There's the real world and then there's this fantastical world. This girl, the Yoshimi character, is dying of cancer. And these two guys are battling to come visit her in the hospital. And as one of the boyfriends envisions trying to save the girl, he enters this other dimension where Yoshimi is this Japanese warrior and the pink robots are an incarnation of her disease. It's almost like the disease has to win in order for her soul to survive. Or something like that.
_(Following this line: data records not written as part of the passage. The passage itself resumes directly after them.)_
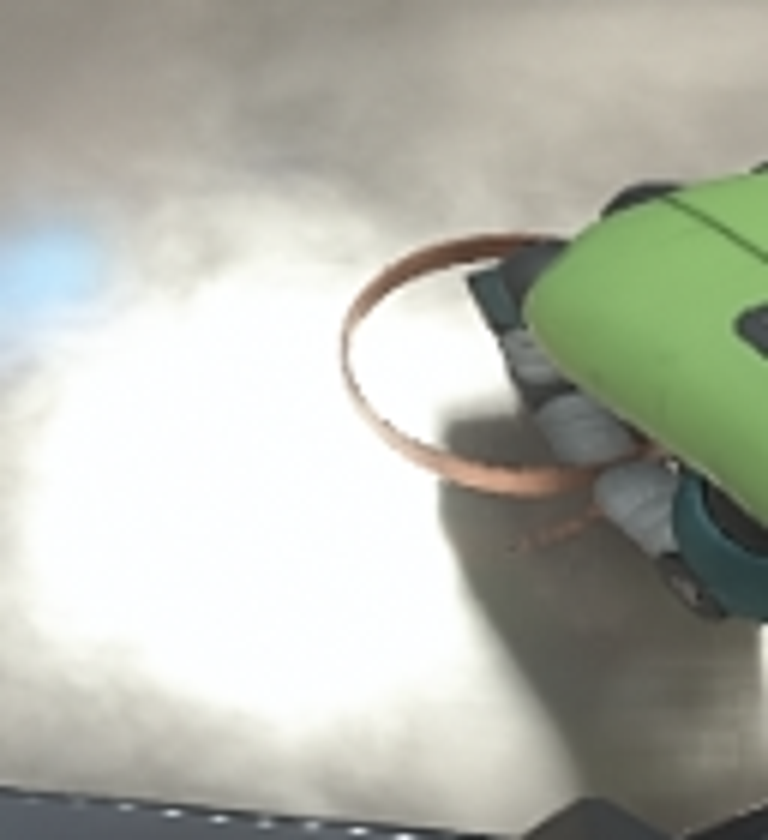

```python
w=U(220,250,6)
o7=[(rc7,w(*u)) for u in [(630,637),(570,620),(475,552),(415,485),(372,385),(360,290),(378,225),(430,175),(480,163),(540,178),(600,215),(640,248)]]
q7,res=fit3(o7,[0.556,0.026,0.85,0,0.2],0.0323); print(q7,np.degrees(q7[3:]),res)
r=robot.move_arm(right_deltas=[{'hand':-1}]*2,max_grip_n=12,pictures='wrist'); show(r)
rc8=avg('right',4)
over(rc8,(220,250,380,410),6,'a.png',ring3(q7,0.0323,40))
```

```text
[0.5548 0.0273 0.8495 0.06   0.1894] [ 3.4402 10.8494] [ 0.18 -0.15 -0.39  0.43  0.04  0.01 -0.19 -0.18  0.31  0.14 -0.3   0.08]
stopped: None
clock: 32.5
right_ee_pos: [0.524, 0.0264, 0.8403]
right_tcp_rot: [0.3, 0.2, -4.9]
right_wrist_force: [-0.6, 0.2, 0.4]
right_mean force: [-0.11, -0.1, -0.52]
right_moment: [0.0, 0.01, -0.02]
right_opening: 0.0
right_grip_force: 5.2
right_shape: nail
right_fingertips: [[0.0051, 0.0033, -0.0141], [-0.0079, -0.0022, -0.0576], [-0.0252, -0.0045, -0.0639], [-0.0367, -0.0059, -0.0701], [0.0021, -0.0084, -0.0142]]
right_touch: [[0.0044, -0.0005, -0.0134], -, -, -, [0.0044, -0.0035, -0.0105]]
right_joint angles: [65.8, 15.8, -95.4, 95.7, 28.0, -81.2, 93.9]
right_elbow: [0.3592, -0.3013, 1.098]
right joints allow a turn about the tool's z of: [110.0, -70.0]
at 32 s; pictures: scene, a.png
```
Des McAnuff stated that Aaron Sorkin exited the project after it became clear the musical would be sung-through. The musical includes existing songs from the album, as well as two other Flaming Lips albums, The Soft Bulletin and At War with the Mystics. The show received its world premiere at the La Jolla Playhouse in November 2012, starring Kimiko Glenn as Yoshimi Yasukawa, Paul Nolan as Ben Nickel, Nik Walker as Booker, Pearl Sun as Mrs. Yasukawa, John Haggerty as Mr. Yasukawa and Tom Hewitt as Dr. Petersen.

=== Graphic novel ===
A graphic novel adaptation of the album, Yoshimi Battles the Pink Robots: The Original Story by The Flaming Lips, is due to be released on September 1, 2026. It is both written and illustrated by Wayne Coyne.